Als het aan nieuwe Britse premier Boris Johnson ligt, stapt zijn land in oktober met of zonder goede afspraken uit de EU. In dat laatste geval krijgt het pond een keiharde klap. Maar krijgt Johnson het wel voor het zeggen?
De leden van de Conservatieve Partij hebben Boris Johnson op dinsdag 23 juli aangewezen als partijleider en daarmee ook als nieuwe Britse premier. De valutawereld geeft een heel duidelijk signaal wat dat voor het pond betekent. De munt is de afgelopen maanden met circa 5% in waarde gedaald ten opzichte van andere belangrijke munten. Ten opzichte van de Amerikaanse dollar bereikte het pond het laagste niveau sinds begin 2017. Langzaam maar zeker komt zelfs het dieptepunt uit 1985 in zicht. Op dat moment was één pond maar net iets meer waard dan één dollar. Ter vergelijking: vlak voor het Brexit-referendum in 2016 kreeg je nog ruim 1,45 dollar voor een pond.
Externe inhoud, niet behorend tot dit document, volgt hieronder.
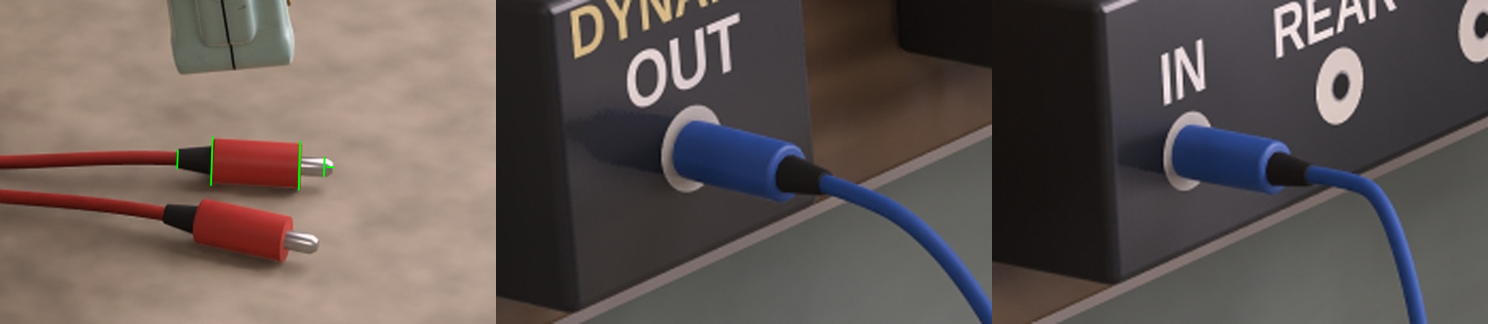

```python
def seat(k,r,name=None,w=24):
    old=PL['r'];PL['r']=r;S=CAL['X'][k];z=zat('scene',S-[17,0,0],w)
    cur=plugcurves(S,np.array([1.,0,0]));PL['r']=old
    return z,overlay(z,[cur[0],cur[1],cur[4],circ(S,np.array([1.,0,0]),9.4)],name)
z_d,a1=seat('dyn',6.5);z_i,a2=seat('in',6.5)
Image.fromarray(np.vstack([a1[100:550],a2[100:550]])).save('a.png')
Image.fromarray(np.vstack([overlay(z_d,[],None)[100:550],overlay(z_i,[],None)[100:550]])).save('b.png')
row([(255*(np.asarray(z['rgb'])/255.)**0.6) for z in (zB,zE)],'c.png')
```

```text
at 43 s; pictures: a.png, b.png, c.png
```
De kans op een no deal-Brexit is de afgelopen weken verder toegenomen. In de onderlinge debatten hebben zowel Johnson als zijn tegenstrever Jeremy Hunt benadrukt niets te voelen voor het akkoord dat voormalig premier Theresa May vorig jaar met de EU sloot. Het grote struikelblok is de zogeheten Ierse backstop. Aangezien het onmogelijk is om de 500 kilometer lange grens tussen Ierland en Noord-Ierland met bijna 300 overgangen hermetisch te sluiten, is er afgesproken dat er een tijdelijk achtervangnet komt met het Britse vasteland in de Ierse Zee. Daar voelt Johnson echter niets voor, aangezien dat het land in tweeën zou delen. Natuurlijk speelt ook mee dat zijn Conservatieve Partij in het Lagerhuis zonder steun van de Noord-Ierse DUP geen meerderheid heeft.
Brexit-moeras
De regeringsleiders van de andere EU-landen hebben al aangegeven dat Groot-Brittannië het moet doen met het akkoord dat er nu ligt. Daar voelt Johnson niets voor, net zoals hij niet van plan is om net zoals zijn voorgangster te verdrinken in een moeras van nieuwe onderhandelingen en kansloze stemrondes. Een no deal-Brexit op 31 oktober is dan de enige overblijvende optie. Vlak voordat Johnson het partijleider- en premierschap binnensleepte, werd echter duidelijk dat Johnson het niet helemaal voor het zeggen heeft. Half juli werd namelijk een amendement aangenomen dat het Lagerhuis in de week voor de Brexit-deadline moet debatteren over de Noord-Ierse kwestie. De premier heeft hierdoor niet de mogelijkheid om het Lagerhuis naar huis te sturen en een no deal-Brexit erdoor te duwen.
Het ligt voor de hand dat parlementariërs van verschillende partijen de handen ineen slaan om Johnson te dwarsbomen. De grote vraag is wat er daarna gebeurt. Wordt de deadline simpelweg opnieuw naar achteren geschoven, komen er nieuwe verkiezingen of mogen de Britten straks weer naar de stembus voor een volgend Brexit-referendum? Voorlopig is dat eerste scenario het meest waarschijnlijk. De EU heeft vlak voor zijn zege al laten weten bereid te zijn om Johnson opnieuw uitstel te verlenen. Als het hele Brexit-circus straks weer opnieuw begint, kan iedereen die zaken doet over de grens zich alvast schrap zetten voor flink wat nieuwe koersschokken van het pond.